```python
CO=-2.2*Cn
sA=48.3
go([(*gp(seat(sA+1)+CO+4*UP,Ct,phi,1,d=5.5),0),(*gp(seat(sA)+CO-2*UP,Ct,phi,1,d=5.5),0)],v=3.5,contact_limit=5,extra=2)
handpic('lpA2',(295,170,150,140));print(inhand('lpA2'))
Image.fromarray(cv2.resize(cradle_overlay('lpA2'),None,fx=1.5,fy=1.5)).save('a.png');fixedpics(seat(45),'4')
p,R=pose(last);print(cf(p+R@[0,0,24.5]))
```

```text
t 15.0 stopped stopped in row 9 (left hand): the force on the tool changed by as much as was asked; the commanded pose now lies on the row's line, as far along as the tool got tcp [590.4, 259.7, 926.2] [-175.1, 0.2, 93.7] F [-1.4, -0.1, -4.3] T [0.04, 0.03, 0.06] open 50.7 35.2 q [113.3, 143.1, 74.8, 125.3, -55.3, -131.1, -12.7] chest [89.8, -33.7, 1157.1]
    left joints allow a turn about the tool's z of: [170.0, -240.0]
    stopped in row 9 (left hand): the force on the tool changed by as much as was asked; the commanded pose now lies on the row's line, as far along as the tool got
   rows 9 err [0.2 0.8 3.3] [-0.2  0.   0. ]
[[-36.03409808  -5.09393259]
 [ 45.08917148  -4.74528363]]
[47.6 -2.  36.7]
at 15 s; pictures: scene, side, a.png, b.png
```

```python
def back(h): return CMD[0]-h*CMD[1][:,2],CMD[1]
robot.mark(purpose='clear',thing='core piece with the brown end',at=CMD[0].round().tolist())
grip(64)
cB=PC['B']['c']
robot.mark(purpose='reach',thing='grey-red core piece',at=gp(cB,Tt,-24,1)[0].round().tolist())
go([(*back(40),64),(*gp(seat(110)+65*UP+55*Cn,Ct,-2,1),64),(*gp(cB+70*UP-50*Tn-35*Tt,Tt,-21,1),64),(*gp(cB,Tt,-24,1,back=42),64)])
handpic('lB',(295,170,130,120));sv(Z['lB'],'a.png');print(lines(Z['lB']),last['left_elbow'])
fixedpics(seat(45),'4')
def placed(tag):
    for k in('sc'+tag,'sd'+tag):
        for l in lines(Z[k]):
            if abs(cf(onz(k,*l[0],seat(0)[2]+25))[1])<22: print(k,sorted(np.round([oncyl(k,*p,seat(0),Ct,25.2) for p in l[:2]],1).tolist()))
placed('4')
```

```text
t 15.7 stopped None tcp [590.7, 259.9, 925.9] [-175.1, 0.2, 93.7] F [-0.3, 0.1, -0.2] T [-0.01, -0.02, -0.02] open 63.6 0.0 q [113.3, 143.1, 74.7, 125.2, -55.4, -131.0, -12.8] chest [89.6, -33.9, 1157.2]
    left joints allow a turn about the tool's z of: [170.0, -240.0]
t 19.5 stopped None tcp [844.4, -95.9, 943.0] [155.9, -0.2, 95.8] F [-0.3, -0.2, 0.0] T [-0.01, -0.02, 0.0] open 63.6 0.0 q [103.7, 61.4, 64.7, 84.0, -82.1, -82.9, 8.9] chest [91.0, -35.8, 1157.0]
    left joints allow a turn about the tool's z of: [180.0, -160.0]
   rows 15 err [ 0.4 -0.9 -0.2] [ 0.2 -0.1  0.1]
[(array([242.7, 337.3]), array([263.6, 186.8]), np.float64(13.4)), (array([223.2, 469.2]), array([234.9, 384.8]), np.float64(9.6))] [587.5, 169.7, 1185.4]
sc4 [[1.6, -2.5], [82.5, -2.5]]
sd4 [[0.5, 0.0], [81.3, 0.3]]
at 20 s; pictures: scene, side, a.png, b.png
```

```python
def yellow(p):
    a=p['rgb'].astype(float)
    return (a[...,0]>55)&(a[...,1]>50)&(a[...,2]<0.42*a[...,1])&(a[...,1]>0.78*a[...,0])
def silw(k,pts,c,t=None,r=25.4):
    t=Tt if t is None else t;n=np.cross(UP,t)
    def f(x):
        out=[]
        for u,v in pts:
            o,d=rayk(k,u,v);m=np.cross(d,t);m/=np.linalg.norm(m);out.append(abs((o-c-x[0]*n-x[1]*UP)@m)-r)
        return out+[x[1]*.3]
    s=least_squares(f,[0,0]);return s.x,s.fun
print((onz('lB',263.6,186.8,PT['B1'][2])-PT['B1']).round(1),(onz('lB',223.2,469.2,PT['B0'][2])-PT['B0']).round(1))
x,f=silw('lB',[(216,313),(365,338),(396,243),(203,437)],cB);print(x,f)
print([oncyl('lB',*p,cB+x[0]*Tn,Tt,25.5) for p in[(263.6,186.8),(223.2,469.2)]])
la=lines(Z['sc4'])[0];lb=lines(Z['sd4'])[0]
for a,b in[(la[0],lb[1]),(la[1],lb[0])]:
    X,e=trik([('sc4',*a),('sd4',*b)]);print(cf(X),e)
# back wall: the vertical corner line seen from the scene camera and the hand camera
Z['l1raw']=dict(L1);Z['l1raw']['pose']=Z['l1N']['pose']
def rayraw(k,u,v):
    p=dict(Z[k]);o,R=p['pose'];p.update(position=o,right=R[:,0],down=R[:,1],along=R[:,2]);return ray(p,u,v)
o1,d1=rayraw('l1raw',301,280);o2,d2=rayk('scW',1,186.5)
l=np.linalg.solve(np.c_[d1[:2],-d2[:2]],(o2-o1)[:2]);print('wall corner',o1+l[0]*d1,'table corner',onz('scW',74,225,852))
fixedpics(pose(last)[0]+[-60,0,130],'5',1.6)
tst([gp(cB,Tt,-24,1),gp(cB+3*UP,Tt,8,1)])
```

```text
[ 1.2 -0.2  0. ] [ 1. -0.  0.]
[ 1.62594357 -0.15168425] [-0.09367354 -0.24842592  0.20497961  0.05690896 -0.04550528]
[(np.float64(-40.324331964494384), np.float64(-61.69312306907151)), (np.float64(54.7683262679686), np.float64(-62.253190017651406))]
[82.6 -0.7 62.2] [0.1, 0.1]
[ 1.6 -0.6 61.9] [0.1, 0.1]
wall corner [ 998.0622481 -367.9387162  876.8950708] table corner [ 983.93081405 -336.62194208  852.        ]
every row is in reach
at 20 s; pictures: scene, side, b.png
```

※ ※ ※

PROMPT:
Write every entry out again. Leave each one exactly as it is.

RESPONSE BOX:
```python
CO=-2.2*Cn
sA=48.3
go([(*gp(seat(sA+1)+CO+4*UP,Ct,phi,1,d=5.5),0),(*gp(seat(sA)+CO-2*UP,Ct,phi,1,d=5.5),0)],v=3.5,contact_limit=5,extra=2)
handpic('lpA2',(295,170,150,140));print(inhand('lpA2'))
Image.fromarray(cv2.resize(cradle_overlay('lpA2'),None,fx=1.5,fy=1.5)).save('a.png');fixedpics(seat(45),'4')
p,R=pose(last);print(cf(p+R@[0,0,24.5]))
```

```text
t 15.0 stopped stopped in row 9 (left hand): the force on the tool changed by as much as was asked; the commanded pose now lies on the row's line, as far along as the tool got tcp [590.4, 259.7, 926.2] [-175.1, 0.2, 93.7] F [-1.4, -0.1, -4.3] T [0.04, 0.03, 0.06] open 50.7 35.2 q [113.3, 143.1, 74.8, 125.3, -55.3, -131.1, -12.7] chest [89.8, -33.7, 1157.1]
    left joints allow a turn about the tool's z of: [170.0, -240.0]
    stopped in row 9 (left hand): the force on the tool changed by as much as was asked; the commanded pose now lies on the row's line, as far along as the tool got
   rows 9 err [0.2 0.8 3.3] [-0.2  0.   0. ]
[[-36.03409808  -5.09393259]
 [ 45.08917148  -4.74528363]]
[47.6 -2.  36.7]
at 15 s; pictures: scene, side, a.png, b.png
```

```python
def back(h): return CMD[0]-h*CMD[1][:,2],CMD[1]
robot.mark(purpose='clear',thing='core piece with the brown end',at=CMD[0].round().tolist())
grip(64)
cB=PC['B']['c']
robot.mark(purpose='reach',thing='grey-red core piece',at=gp(cB,Tt,-24,1)[0].round().tolist())
go([(*back(40),64),(*gp(seat(110)+65*UP+55*Cn,Ct,-2,1),64),(*gp(cB+70*UP-50*Tn-35*Tt,Tt,-21,1),64),(*gp(cB,Tt,-24,1,back=42),64)])
handpic('lB',(295,170,130,120));sv(Z['lB'],'a.png');print(lines(Z['lB']),last['left_elbow'])
fixedpics(seat(45),'4')
def placed(tag):
    for k in('sc'+tag,'sd'+tag):
        for l in lines(Z[k]):
            if abs(cf(onz(k,*l[0],seat(0)[2]+25))[1])<22: print(k,sorted(np.round([oncyl(k,*p,seat(0),Ct,25.2) for p in l[:2]],1).tolist()))
placed('4')
```

```text
t 15.7 stopped None tcp [590.7, 259.9, 925.9] [-175.1, 0.2, 93.7] F [-0.3, 0.1, -0.2] T [-0.01, -0.02, -0.02] open 63.6 0.0 q [113.3, 143.1, 74.7, 125.2, -55.4, -131.0, -12.8] chest [89.6, -33.9, 1157.2]
    left joints allow a turn about the tool's z of: [170.0, -240.0]
t 19.5 stopped None tcp [844.4, -95.9, 943.0] [155.9, -0.2, 95.8] F [-0.3, -0.2, 0.0] T [-0.01, -0.02, 0.0] open 63.6 0.0 q [103.7, 61.4, 64.7, 84.0, -82.1, -82.9, 8.9] chest [91.0, -35.8, 1157.0]
    left joints allow a turn about the tool's z of: [180.0, -160.0]
   rows 15 err [ 0.4 -0.9 -0.2] [ 0.2 -0.1  0.1]
[(array([242.7, 337.3]), array([263.6, 186.8]), np.float64(13.4)), (array([223.2, 469.2]), array([234.9, 384.8]), np.float64(9.6))] [587.5, 169.7, 1185.4]
sc4 [[1.6, -2.5], [82.5, -2.5]]
sd4 [[0.5, 0.0], [81.3, 0.3]]
at 20 s; pictures: scene, side, a.png, b.png
```

```python
def yellow(p):
    a=p['rgb'].astype(float)
    return (a[...,0]>55)&(a[...,1]>50)&(a[...,2]<0.42*a[...,1])&(a[...,1]>0.78*a[...,0])
def silw(k,pts,c,t=None,r=25.4):
    t=Tt if t is None else t;n=np.cross(UP,t)
    def f(x):
        out=[]
        for u,v in pts:
            o,d=rayk(k,u,v);m=np.cross(d,t);m/=np.linalg.norm(m);out.append(abs((o-c-x[0]*n-x[1]*UP)@m)-r)
        return out+[x[1]*.3]
    s=least_squares(f,[0,0]);return s.x,s.fun
print((onz('lB',263.6,186.8,PT['B1'][2])-PT['B1']).round(1),(onz('lB',223.2,469.2,PT['B0'][2])-PT['B0']).round(1))
x,f=silw('lB',[(216,313),(365,338),(396,243),(203,437)],cB);print(x,f)
print([oncyl('lB',*p,cB+x[0]*Tn,Tt,25.5) for p in[(263.6,186.8),(223.2,469.2)]])
la=lines(Z['sc4'])[0];lb=lines(Z['sd4'])[0]
for a,b in[(la[0],lb[1]),(la[1],lb[0])]:
    X,e=trik([('sc4',*a),('sd4',*b)]);print(cf(X),e)
# back wall: the vertical corner line seen from the scene camera and the hand camera
Z['l1raw']=dict(L1);Z['l1raw']['pose']=Z['l1N']['pose']
def rayraw(k,u,v):
    p=dict(Z[k]);o,R=p['pose'];p.update(position=o,right=R[:,0],down=R[:,1],along=R[:,2]);return ray(p,u,v)
o1,d1=rayraw('l1raw',301,280);o2,d2=rayk('scW',1,186.5)
l=np.linalg.solve(np.c_[d1[:2],-d2[:2]],(o2-o1)[:2]);print('wall corner',o1+l[0]*d1,'table corner',onz('scW',74,225,852))
fixedpics(pose(last)[0]+[-60,0,130],'5',1.6)
tst([gp(cB,Tt,-24,1),gp(cB+3*UP,Tt,8,1)])
```

```text
[ 1.2 -0.2  0. ] [ 1. -0.  0.]
[ 1.62594357 -0.15168425] [-0.09367354 -0.24842592  0.20497961  0.05690896 -0.04550528]
[(np.float64(-40.324331964494384), np.float64(-61.69312306907151)), (np.float64(54.7683262679686), np.float64(-62.253190017651406))]
[82.6 -0.7 62.2] [0.1, 0.1]
[ 1.6 -0.6 61.9] [0.1, 0.1]
wall corner [ 998.0622481 -367.9387162  876.8950708] table corner [ 983.93081405 -336.62194208  852.        ]
every row is in reach
at 20 s; pictures: scene, side, b.png
```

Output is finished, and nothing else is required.